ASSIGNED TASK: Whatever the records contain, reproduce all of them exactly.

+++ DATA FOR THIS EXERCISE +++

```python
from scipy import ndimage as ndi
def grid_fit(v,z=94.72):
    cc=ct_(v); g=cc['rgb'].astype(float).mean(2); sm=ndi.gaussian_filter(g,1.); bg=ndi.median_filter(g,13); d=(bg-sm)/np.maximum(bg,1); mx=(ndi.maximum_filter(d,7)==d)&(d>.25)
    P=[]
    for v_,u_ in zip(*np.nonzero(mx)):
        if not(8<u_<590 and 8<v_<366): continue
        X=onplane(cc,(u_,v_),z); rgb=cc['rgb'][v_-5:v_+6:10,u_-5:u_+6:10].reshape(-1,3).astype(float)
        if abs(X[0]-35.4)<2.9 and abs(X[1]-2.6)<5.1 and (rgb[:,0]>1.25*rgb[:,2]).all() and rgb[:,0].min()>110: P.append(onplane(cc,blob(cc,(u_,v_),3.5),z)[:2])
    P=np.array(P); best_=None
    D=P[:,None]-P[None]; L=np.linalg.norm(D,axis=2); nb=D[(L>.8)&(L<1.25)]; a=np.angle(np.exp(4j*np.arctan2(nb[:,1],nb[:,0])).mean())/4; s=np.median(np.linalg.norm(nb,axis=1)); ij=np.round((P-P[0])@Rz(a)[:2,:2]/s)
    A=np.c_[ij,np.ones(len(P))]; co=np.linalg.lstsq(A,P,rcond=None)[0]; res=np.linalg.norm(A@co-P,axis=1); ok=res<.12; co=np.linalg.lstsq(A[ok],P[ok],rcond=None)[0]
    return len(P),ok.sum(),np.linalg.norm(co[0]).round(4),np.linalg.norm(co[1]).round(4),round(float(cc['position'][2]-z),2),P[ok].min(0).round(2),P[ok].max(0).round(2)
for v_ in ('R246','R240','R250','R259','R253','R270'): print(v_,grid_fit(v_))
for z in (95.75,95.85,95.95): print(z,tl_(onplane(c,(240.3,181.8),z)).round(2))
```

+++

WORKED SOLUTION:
```python
from scipy import ndimage as ndi
def grid_fit(v,z=94.72):
    cc=ct_(v); g=cc['rgb'].astype(float).mean(2); sm=ndi.gaussian_filter(g,1.); bg=ndi.median_filter(g,13); d=(bg-sm)/np.maximum(bg,1); mx=(ndi.maximum_filter(d,7)==d)&(d>.25)
    P=[]
    for v_,u_ in zip(*np.nonzero(mx)):
        if not(8<u_<590 and 8<v_<366): continue
        X=onplane(cc,(u_,v_),z); rgb=cc['rgb'][v_-5:v_+6:10,u_-5:u_+6:10].reshape(-1,3).astype(float)
        if abs(X[0]-35.4)<2.9 and abs(X[1]-2.6)<5.1 and (rgb[:,0]>1.25*rgb[:,2]).all() and rgb[:,0].min()>110: P.append(onplane(cc,blob(cc,(u_,v_),3.5),z)[:2])
    P=np.array(P); best_=None
    D=P[:,None]-P[None]; L=np.linalg.norm(D,axis=2); nb=D[(L>.8)&(L<1.25)]; a=np.angle(np.exp(4j*np.arctan2(nb[:,1],nb[:,0])).mean())/4; s=np.median(np.linalg.norm(nb,axis=1)); ij=np.round((P-P[0])@Rz(a)[:2,:2]/s)
    A=np.c_[ij,np.ones(len(P))]; co=np.linalg.lstsq(A,P,rcond=None)[0]; res=np.linalg.norm(A@co-P,axis=1); ok=res<.12; co=np.linalg.lstsq(A[ok],P[ok],rcond=None)[0]
    return len(P),ok.sum(),np.linalg.norm(co[0]).round(4),np.linalg.norm(co[1]).round(4),round(float(cc['position'][2]-z),2),P[ok].min(0).round(2),P[ok].max(0).round(2)
for v_ in ('R246','R240','R250','R259','R253','R270'): print(v_,grid_fit(v_))
for z in (95.75,95.85,95.95): print(z,tl_(onplane(c,(240.3,181.8),z)).round(2))
```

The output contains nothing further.